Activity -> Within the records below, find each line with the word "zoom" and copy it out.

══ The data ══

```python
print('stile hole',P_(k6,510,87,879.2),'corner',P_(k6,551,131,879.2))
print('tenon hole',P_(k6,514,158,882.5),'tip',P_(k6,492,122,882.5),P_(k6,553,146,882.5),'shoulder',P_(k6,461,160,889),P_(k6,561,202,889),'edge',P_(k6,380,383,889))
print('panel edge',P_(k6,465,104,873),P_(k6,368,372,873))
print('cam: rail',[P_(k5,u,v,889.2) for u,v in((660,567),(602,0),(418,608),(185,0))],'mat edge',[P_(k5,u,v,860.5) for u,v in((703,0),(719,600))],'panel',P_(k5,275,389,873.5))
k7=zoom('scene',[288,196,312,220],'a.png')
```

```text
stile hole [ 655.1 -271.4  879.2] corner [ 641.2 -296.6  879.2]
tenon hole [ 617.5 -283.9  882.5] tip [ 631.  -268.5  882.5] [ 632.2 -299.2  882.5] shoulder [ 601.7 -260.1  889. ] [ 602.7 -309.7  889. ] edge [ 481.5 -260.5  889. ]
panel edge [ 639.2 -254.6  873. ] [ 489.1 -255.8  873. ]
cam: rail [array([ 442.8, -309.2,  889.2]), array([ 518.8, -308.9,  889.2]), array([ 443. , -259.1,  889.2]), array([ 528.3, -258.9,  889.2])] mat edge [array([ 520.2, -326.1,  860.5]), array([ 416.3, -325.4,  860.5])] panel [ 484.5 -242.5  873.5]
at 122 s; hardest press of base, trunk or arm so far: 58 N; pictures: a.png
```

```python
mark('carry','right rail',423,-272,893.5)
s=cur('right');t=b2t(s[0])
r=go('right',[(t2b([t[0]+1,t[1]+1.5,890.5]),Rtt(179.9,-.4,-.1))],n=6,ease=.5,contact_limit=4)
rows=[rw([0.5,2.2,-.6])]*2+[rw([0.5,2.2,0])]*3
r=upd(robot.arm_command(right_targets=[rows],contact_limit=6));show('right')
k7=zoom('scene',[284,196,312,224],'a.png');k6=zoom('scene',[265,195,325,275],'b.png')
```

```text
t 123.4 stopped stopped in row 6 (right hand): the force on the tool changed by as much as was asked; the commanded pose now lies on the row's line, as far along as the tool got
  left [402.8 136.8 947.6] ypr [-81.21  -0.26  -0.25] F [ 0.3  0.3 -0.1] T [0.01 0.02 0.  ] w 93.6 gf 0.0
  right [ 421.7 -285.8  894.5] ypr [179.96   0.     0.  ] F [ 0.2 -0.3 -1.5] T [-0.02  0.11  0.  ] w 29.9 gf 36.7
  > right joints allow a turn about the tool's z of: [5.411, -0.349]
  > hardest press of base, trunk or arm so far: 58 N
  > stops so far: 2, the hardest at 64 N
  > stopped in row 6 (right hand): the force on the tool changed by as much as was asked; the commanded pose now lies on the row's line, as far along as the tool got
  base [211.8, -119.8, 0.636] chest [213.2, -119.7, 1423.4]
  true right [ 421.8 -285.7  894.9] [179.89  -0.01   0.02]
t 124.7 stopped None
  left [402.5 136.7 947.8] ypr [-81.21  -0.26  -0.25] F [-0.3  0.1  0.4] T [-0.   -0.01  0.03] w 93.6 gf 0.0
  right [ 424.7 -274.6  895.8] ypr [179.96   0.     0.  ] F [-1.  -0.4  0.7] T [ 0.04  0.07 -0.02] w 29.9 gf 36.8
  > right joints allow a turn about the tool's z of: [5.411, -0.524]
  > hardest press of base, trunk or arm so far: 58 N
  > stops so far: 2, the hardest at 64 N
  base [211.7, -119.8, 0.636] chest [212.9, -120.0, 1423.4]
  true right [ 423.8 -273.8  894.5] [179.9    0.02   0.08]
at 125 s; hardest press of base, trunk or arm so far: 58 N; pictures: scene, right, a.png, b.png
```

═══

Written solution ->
k7=zoom('scene',[288,196,312,220],'a.png')
k7=zoom('scene',[284,196,312,224],'a.png');k6=zoom('scene',[265,195,325,275],'b.png')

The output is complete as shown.